Thu | Jan 24, 2019

Financial institutions, customers, and anti-money laundering

Published:Sunday | January 4, 2015 | 12:00 AM
Andrea Martin-Swaby, GUEST COLUMNIST

Andrea Martin-Swaby, Guest Columnist

THE FRUIT of the proverbial poisoned tree may be apt to describe the wealth derived from illicit activity. Money launderers seek to sanitise this fruit to conceal its provenance. Unconcealed, its possessor remains vulnerable to detection by law enforcement. Consequently, successful placement of this fruit within the financial sector is a crucial step. Once placed, it can be further disguised by engaging in layers of transactions which makes detection an arduous task. The fruit, then reintegrated in society, has the appearance of legitimacy.

Concealment and adequate disguise are achieved by first introducing the fruit to the legitimate business or institution in the financial sector.

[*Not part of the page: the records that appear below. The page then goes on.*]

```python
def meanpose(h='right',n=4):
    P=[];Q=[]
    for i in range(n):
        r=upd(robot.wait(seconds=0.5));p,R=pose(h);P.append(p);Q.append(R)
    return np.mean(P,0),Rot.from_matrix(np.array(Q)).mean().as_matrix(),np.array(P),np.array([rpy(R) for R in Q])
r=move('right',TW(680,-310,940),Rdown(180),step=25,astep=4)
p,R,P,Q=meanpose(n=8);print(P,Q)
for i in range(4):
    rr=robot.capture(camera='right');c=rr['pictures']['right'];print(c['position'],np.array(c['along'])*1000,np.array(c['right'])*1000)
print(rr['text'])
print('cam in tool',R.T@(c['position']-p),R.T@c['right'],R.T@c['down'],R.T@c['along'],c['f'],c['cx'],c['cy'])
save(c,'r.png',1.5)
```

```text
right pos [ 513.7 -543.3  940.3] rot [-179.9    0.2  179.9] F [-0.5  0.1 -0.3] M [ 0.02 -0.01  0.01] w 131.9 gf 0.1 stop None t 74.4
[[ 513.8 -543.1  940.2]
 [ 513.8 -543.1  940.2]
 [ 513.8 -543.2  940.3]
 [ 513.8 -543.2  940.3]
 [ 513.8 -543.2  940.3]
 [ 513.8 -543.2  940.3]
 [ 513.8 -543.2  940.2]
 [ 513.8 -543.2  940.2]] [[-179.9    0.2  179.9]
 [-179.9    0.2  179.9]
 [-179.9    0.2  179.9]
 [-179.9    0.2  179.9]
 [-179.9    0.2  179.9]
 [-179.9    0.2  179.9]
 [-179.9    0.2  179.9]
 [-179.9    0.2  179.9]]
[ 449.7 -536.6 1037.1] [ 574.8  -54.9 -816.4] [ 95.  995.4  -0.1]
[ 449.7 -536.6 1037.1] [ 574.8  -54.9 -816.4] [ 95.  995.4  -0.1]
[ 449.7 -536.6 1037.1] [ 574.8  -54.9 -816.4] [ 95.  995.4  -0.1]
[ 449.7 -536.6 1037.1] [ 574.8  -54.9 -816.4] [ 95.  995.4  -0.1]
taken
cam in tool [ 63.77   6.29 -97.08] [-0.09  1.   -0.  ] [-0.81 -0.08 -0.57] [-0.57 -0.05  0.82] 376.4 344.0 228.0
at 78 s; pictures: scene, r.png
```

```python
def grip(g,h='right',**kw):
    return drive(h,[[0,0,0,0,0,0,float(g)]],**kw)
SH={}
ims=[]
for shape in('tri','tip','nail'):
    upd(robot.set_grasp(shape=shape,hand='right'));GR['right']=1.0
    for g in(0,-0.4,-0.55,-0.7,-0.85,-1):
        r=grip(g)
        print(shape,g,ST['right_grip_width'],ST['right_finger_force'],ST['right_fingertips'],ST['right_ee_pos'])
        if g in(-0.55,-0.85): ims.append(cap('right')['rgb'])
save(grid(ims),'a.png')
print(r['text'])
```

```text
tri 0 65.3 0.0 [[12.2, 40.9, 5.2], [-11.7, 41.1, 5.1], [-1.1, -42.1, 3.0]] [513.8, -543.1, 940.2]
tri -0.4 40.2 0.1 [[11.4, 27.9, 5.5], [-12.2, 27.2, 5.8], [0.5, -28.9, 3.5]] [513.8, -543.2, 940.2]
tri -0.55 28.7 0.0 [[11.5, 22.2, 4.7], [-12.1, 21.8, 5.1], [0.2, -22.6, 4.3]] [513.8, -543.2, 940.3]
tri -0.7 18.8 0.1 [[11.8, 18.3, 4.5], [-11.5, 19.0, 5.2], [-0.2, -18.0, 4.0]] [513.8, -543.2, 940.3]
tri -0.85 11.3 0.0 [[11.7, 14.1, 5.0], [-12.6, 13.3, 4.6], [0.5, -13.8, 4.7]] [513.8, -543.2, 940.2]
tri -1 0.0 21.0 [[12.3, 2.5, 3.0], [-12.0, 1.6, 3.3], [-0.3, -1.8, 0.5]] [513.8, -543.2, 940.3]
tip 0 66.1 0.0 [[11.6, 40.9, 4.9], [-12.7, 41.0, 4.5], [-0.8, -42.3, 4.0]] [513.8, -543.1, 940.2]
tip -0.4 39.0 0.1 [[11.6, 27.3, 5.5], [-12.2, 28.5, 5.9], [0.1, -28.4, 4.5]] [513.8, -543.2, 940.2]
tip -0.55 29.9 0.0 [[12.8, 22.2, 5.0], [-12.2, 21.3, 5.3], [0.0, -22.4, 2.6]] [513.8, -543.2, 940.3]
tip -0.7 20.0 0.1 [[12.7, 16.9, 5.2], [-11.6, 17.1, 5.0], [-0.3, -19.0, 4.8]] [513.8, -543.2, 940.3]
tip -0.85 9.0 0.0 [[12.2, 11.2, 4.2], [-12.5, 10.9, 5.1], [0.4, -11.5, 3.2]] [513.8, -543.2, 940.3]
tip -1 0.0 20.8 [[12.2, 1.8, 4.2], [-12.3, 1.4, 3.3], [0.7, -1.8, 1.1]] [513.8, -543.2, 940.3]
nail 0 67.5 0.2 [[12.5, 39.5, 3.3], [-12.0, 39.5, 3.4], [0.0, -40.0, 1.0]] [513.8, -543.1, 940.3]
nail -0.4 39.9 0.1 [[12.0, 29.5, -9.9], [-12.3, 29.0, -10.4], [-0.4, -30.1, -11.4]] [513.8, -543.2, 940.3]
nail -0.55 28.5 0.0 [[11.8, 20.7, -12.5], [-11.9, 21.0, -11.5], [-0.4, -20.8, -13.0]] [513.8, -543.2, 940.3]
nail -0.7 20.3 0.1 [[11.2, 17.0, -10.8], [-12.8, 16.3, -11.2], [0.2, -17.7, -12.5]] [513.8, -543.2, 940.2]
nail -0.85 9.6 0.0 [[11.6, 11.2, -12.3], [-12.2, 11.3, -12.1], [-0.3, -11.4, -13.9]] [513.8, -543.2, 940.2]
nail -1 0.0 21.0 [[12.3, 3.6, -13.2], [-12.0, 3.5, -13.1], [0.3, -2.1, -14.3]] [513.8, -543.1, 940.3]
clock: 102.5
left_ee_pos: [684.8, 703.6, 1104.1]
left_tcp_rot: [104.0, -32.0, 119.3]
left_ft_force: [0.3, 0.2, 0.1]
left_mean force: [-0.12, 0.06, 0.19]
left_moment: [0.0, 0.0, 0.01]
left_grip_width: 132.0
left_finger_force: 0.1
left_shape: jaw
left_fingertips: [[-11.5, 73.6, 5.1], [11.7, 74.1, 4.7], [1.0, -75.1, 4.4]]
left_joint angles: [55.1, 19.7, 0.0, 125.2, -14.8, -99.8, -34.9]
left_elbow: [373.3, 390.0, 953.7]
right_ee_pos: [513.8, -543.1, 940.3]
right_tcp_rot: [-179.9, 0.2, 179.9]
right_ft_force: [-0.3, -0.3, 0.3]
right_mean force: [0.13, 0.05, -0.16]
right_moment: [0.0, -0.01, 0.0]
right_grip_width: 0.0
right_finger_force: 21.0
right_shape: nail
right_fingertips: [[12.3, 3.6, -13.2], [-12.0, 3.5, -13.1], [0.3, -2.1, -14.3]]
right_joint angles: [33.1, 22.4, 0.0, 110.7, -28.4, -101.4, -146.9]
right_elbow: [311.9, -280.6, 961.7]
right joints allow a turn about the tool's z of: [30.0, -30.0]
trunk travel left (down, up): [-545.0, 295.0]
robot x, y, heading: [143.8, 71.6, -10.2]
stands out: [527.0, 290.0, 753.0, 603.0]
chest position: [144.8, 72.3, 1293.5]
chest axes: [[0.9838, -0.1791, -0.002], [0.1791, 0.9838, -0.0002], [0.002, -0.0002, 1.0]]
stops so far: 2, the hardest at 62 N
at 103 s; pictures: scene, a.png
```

Consequently, any institution that engages in financial transactions must be aware of this undeniable vulnerability of being a conduit for the cleansing of dirty money.

Financial institutions, such as banks, building societies, and co-operative societies have had the unenviable but important task of adjusting their policies and protocols to keep pace with international and domestic requirements for anti-money laundering best practices and procedures. What may appear to be burdensome and irritating to many customers was devised to prevent a deliberate mischief.


But what about John, a law-abiding citizen who may not be aware of these anti-money laundering protocols? He goes to a remittance agency to withdraw a sizeable gift sent from a relative overseas. Questions concerning his address and source of funds are posed. John is then asked to produce proper identification. A transaction that may have previously taken three minutes now takes a much longer time. Unbeknown to John, these questions are deliberately posed in an attempt by the regulated business to ensure the gift is not a fruit of the proverbial poisoned tree.

The plethora of questions asked of John result from the important obligations in law placed on financial institutions to know their customer, and to maintain proper records of transactions. Remittance agencies, banks, insurance companies are required by law to take steps to ensure that their institutions are not used to sanitise the ill-gotten fruit of the poisoned tree.

The Proceeds of Crime Act requires that persons employed to these institutions disclose suspected money-laundering activity. As such, a person employed in this institution commits an offence where he knows or has reasonable grounds for believing that a person has engaged in a transaction that involves property derived from crime, and this information came to them in the course of business. The questions asked of John are deliberately posed to ensure that adequate due diligence is exercised before engaging in the transaction.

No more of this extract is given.